Somehow, on our own, we’re able to stand against the relentless winds.
Leave it to Raiden to turn his fortress into a game of everyone for themselves.
“I’m pretty sure my insides have frozen,” Gus says, dropping to his knees and clutching his stomach.
“Mine too.” I press my ear against the stones, trying to get a read on our location. “The drafts are drowning out the Shredder. But if we walk against the wind, it should lead us back to where we entered.”
“The Stormers will be waiting for us there,” Gus reminds me.
“I’m sure they will. But it sounded like there’s only one way in or out of this place.”
“That doesn’t make sense. This wind has to go somewhere.”
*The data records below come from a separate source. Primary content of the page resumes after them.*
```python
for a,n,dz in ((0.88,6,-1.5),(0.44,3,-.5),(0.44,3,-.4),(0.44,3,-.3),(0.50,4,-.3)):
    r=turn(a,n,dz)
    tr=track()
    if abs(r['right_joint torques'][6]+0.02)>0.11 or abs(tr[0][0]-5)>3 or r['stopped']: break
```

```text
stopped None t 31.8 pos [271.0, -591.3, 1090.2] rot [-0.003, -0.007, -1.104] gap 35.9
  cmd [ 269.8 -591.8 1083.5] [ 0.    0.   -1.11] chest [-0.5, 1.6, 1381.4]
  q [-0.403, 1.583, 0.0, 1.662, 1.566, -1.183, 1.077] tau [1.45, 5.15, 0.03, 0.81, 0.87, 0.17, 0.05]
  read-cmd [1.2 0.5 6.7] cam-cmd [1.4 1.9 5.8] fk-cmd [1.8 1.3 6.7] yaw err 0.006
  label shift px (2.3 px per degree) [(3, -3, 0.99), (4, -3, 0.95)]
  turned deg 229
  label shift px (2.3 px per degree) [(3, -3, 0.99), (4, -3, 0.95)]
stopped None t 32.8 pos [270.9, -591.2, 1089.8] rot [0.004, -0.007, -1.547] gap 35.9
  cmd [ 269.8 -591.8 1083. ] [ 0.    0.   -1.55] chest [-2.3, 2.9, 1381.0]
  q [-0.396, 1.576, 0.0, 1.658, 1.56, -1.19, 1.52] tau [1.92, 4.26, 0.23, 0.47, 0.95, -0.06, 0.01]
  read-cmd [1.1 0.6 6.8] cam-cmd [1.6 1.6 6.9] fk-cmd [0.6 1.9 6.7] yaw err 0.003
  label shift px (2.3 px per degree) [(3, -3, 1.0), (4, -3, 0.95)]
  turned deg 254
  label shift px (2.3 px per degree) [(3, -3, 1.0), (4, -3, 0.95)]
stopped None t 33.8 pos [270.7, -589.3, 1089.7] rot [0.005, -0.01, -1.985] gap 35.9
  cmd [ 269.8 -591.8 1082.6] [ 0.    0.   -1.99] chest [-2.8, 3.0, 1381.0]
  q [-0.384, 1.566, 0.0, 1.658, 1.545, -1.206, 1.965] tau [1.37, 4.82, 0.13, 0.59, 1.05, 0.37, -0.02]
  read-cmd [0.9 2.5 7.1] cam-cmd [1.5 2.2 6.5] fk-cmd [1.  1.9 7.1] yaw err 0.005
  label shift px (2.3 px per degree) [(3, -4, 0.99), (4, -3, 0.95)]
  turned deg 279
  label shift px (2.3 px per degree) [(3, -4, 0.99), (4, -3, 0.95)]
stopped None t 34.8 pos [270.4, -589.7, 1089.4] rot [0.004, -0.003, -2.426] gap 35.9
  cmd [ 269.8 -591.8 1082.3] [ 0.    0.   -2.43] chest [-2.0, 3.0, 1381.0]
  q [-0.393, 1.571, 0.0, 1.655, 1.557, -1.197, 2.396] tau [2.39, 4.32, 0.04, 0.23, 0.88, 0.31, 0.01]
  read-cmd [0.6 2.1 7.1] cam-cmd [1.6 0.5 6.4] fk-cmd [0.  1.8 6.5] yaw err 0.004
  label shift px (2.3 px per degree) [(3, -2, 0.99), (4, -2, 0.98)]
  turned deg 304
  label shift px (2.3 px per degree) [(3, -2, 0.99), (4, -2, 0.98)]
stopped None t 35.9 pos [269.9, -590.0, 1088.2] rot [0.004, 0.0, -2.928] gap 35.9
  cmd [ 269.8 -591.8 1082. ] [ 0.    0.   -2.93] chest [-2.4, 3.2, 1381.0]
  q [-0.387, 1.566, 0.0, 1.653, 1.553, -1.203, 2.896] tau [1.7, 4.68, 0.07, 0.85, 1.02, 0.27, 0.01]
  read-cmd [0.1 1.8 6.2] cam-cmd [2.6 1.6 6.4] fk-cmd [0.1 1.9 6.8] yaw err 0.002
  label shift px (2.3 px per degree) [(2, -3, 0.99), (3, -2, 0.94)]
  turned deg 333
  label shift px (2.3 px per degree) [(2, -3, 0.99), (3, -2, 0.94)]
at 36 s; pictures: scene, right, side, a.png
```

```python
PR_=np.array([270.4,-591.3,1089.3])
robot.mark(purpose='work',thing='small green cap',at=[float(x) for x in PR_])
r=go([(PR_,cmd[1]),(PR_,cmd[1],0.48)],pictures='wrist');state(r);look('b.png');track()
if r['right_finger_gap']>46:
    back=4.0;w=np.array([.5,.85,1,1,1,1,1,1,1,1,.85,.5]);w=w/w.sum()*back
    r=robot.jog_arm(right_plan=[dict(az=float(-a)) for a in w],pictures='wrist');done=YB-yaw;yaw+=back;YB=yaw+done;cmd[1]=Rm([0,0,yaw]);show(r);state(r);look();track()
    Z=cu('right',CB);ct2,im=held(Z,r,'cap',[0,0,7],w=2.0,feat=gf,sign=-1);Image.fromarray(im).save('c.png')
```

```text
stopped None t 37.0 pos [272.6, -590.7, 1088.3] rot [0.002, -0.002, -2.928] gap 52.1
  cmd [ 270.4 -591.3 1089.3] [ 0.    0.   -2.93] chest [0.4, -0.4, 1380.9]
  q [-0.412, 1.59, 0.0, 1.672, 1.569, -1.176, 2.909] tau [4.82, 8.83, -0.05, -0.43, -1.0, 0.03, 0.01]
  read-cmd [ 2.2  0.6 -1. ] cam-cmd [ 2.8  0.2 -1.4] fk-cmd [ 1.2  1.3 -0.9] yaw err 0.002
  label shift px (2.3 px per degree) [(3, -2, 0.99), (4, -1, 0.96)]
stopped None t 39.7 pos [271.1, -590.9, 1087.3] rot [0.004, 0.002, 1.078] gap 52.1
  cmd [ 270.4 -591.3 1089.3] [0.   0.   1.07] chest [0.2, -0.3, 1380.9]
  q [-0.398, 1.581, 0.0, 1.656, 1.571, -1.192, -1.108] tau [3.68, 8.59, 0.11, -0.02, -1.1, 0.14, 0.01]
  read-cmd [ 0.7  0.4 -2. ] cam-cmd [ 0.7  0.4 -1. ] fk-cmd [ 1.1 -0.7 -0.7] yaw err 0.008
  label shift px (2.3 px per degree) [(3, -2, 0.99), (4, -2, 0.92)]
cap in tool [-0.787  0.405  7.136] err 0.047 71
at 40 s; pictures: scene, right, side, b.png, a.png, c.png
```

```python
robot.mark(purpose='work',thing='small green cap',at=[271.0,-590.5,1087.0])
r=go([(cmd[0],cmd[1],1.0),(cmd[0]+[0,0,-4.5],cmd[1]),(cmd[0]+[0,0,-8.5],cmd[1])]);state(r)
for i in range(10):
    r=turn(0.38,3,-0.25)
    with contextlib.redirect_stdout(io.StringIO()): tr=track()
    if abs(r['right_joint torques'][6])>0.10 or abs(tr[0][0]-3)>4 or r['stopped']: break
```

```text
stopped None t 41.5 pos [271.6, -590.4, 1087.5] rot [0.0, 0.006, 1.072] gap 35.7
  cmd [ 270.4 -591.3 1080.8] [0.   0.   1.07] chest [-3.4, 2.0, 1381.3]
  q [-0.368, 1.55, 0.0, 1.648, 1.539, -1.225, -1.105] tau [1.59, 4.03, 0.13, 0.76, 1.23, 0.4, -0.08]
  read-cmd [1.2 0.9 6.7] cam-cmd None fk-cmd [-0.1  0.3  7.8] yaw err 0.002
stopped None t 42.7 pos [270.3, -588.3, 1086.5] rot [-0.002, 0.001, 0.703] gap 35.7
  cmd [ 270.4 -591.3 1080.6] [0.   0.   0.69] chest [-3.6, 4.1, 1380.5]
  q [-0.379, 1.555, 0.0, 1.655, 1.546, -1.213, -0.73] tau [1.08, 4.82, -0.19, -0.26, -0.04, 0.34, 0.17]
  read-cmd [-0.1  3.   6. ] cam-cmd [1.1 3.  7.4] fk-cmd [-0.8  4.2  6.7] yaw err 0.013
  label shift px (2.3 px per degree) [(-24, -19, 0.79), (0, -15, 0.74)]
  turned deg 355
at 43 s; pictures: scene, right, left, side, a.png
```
My Westerly seems to agree, ending every verse of its song with
Charge forward!
But when we try to get moving, Gus’s legs collapse beneath him.
“You need to rest,” I say, resisting the urge to help. If I draw close, it would only send us airborne again.
“I’m fine,” Gus promises.
“I don’t think you realize how close you came to dying. I barely brought you back.”
“Yeah . . . about that.” His eyes lower to my lips, and my heart jumps into my throat.
He remembers. . . .
“I’m really sorry,” I mumble.
“For saving my life?”
“For triggering that trap in the first place, thinking I was being clever.”